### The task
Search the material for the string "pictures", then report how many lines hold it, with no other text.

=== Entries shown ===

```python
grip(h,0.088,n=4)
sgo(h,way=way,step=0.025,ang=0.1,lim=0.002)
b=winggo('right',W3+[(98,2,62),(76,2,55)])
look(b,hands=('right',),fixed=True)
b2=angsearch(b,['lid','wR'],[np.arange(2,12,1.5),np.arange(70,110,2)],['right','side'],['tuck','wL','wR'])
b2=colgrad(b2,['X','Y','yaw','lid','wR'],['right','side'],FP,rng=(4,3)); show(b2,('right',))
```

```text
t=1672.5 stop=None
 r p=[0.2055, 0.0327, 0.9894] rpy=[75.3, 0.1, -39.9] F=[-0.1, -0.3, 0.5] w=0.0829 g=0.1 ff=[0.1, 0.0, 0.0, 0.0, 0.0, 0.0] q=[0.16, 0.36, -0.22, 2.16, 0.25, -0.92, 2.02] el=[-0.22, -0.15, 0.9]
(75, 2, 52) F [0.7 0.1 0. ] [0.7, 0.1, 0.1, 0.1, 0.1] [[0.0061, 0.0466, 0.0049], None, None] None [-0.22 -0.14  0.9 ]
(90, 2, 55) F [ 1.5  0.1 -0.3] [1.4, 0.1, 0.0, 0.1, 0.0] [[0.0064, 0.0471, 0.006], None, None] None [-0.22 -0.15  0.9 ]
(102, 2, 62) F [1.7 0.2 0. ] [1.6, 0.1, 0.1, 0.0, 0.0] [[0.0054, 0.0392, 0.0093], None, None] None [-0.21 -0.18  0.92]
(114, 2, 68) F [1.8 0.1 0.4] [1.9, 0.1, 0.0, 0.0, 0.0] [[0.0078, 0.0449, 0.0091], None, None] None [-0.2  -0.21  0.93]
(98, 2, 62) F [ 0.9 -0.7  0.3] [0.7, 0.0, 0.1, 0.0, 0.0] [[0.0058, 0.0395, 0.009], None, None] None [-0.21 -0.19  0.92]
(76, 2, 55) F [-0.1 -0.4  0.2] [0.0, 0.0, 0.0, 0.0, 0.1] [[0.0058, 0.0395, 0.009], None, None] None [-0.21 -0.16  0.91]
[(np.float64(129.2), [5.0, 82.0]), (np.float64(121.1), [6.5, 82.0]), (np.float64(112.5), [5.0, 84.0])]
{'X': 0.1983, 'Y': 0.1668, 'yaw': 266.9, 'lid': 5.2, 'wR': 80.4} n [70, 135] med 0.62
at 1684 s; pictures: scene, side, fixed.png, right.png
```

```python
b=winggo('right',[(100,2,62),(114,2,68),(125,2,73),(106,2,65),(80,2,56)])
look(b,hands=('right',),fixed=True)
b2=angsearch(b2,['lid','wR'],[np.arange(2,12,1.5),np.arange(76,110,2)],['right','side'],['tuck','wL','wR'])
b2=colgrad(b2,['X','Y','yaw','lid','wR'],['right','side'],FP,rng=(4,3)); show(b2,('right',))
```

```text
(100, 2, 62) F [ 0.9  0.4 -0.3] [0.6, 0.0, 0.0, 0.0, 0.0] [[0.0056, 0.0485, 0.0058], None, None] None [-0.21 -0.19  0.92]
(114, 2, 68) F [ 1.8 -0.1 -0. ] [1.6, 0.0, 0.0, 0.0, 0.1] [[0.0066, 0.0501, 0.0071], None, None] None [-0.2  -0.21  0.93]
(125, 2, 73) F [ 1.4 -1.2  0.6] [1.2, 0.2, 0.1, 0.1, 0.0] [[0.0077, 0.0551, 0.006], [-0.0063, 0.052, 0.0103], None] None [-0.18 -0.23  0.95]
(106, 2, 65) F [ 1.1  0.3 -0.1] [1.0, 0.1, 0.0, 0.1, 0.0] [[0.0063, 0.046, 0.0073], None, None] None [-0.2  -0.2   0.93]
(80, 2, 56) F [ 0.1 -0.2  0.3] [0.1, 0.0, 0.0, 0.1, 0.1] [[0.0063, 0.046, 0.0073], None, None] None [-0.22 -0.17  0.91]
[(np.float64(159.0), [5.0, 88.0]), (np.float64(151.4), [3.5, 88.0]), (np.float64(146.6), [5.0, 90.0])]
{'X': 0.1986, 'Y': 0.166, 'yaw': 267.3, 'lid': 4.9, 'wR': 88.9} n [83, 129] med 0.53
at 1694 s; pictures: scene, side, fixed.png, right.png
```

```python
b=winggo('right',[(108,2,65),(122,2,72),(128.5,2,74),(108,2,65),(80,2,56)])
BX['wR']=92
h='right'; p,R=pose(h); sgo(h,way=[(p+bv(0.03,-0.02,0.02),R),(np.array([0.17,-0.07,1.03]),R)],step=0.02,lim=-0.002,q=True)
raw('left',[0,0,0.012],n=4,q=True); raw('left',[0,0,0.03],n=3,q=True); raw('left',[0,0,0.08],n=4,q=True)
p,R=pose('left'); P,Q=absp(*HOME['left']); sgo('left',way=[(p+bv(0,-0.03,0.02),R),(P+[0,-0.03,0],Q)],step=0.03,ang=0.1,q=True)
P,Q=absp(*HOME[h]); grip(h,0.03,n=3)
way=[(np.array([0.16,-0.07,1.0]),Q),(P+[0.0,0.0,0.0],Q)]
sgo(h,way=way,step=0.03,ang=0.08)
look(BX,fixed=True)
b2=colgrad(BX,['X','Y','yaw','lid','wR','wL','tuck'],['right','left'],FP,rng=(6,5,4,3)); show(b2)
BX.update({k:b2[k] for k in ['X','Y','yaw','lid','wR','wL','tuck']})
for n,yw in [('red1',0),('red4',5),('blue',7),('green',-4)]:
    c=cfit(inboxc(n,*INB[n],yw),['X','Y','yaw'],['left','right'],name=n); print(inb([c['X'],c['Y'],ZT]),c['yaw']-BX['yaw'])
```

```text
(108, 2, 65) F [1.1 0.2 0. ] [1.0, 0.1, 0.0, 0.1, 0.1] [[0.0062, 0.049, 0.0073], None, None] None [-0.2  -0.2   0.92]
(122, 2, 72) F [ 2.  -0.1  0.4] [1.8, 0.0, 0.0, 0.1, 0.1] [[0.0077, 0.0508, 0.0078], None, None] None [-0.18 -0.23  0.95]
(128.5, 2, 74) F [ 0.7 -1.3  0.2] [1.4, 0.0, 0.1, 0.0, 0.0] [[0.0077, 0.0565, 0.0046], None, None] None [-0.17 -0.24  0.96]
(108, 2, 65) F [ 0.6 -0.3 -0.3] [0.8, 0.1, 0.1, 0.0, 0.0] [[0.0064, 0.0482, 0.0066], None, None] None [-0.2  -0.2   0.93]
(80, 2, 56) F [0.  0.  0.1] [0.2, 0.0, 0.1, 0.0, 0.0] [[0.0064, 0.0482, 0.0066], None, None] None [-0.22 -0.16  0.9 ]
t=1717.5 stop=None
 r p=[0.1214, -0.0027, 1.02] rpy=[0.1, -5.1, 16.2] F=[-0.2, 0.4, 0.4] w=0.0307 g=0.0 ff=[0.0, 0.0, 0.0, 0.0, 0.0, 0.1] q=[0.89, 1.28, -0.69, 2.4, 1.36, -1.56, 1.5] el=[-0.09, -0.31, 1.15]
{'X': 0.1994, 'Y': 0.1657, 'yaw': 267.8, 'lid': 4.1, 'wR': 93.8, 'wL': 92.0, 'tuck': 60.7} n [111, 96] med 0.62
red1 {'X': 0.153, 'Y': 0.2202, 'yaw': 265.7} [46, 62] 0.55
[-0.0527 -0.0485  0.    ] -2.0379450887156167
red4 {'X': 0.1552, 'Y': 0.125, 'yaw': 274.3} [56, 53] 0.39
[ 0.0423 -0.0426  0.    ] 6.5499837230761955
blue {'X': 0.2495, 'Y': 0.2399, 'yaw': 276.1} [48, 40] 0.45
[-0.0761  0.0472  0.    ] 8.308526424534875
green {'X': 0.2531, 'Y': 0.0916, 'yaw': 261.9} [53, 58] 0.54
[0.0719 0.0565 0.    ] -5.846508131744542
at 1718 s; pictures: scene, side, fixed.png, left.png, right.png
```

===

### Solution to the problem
3